Conversation around the hospitality tables sometimes turned philosophical. Discussions about the primitive state of iconography in America sparked many questions and concerns about how the serious student can significantly progress without structures of apprenticeship in place, such as exist under ecclesiastical guidance in Russia, and other predominately Orthodox countries. Even in our seminaries, training in the sacred art of the icon is not included except sporadically and on a very low level.

In such an underdeveloped environment, churches often yield to one of two options: importing iconographers from Russia and Greece or hiring an amateur practitioner.  We have seen many times that clergy sponsor parishioners to go through our icon boot camp in order to use them gratis as resident iconographers.

The reason given for this is that congregations cannot afford the work of professional iconographers and therefore turn to artists within their midst who will “gift” the services of adorning.  This is often the case with mission churches that may not be able to even provide a permanent space for worship. It is troubling, however, that achieving permanency sometimes means priorities favor providing corporeal comfort over spiritual essentials for Orthodox worship.
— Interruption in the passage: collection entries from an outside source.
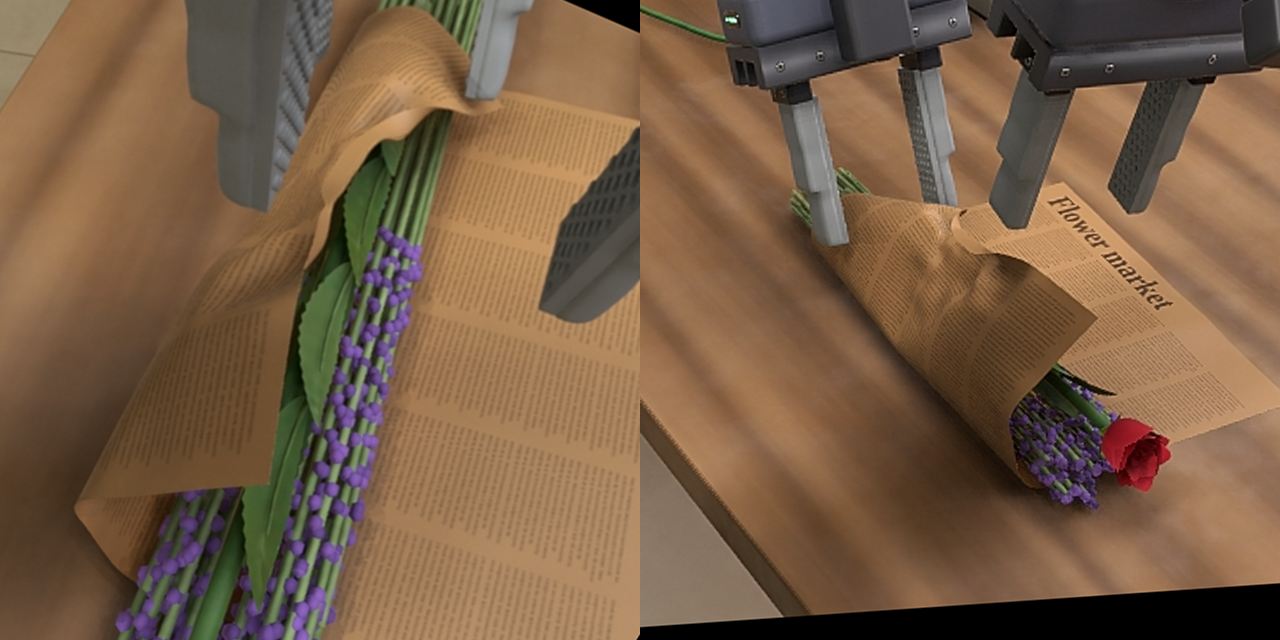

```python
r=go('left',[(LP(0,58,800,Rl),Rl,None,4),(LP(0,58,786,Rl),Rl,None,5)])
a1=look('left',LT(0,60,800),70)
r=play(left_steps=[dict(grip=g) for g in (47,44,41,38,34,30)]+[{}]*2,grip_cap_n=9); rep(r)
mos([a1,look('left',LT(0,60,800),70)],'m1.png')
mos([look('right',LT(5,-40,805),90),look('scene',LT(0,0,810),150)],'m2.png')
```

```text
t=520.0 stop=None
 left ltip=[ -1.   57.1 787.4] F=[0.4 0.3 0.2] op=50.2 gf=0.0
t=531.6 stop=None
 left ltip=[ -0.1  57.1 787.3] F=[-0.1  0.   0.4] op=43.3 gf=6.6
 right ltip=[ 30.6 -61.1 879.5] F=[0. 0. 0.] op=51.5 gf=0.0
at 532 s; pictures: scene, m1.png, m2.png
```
Hence, the proliferation of laminated photographs substituted for icons or iconesque folk-art taking the place of works aesthetically and theologically appropriate. This mentality is so pervasive that it threatens the livelihood of accomplished iconographers and lowers expectations for and recognition of what the icon is. All of which only serves to keep iconography in the primitive state that we see it now.
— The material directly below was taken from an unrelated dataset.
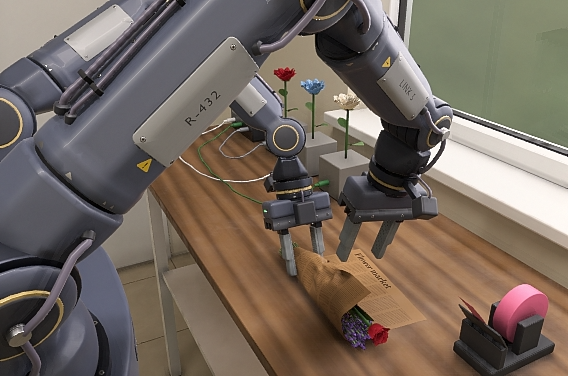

Our seasoned students understand this catastrophe and genuinely desire to become equipped to meet the needs of their churches for sacred adornment. The quality work they produced in Maggie Valley is a testament to their talent and sobriety of purpose.

Again, as with the workshop held in the remote setting of St. Tikhon Orthodox Theological Seminary, June 19-25, 2011, the fundamental question of Hexaemeron’s mission is raised.  We have never claimed that the workshop model is capable of graduating iconographers. In fact, we have stated such in all our literature and in our classes. We return from a glorious six days, surrounded by the natural beauty of mountain streams and forests, happy to have reconnected with long-time friends and to have made new ones. Yet again, we are aware that we must find a way to help them become fully literate in the language of iconography in which they have invested themselves to preach the Gospel of Jesus Christ by means of line and color.
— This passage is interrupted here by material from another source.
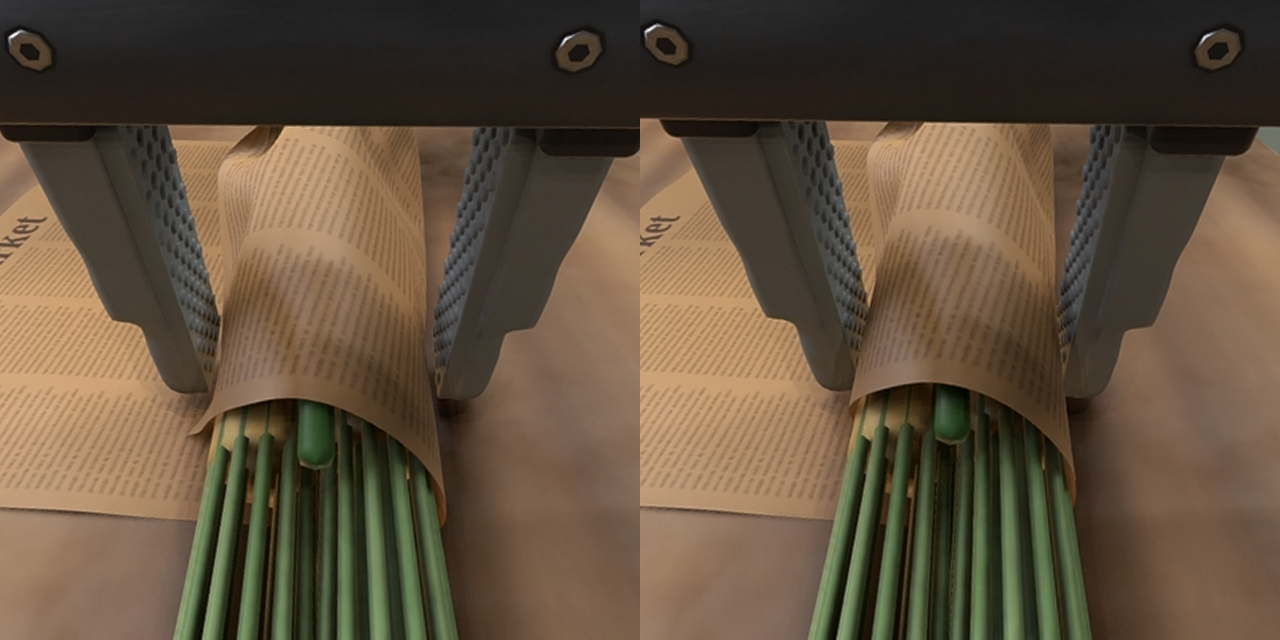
Again, we turn to the Holy Trinity and ask for divine direction on how to establish a permanent shelter for the thorough training of iconographers.  Again, we find ourselves evaluating our mission after wandering these last ten years, pitching our tent where we may to spend six days providing lessons that can hardly be apprehended in six years of close apprenticeship with a master teacher like Ksenia Pokrovsky.  In a completely unforeseen way, we have become a  part of the Izograph Society of Iconographers that Ksenia and her fellow pioneers founded in Russia  in the 1980’s when making icons was a crime on par with trafficking in firearms, pornography and narcotics. Under Ksenia’s uncompromising guidance, we are helping to recover icon writing, not as an indigenous art of America, but as an organic link to the ancient tradition of iconography, a rescuing and resurrection of sublime models upon which to base what comes after us in gratitude for what we have received.

On these shores we are pioneering works of beauty for which an aesthetically and spiritually starved culture desperately yearns, though perhaps unaware. Our students’ work reminds us that God provides beautiful things in the wilderness that may someday change the world. Iconography is hard work, but Our Lord’s burden is easy and His yoke is light.

And, as Dostoevsky has famously said, “Beauty shall save the world.”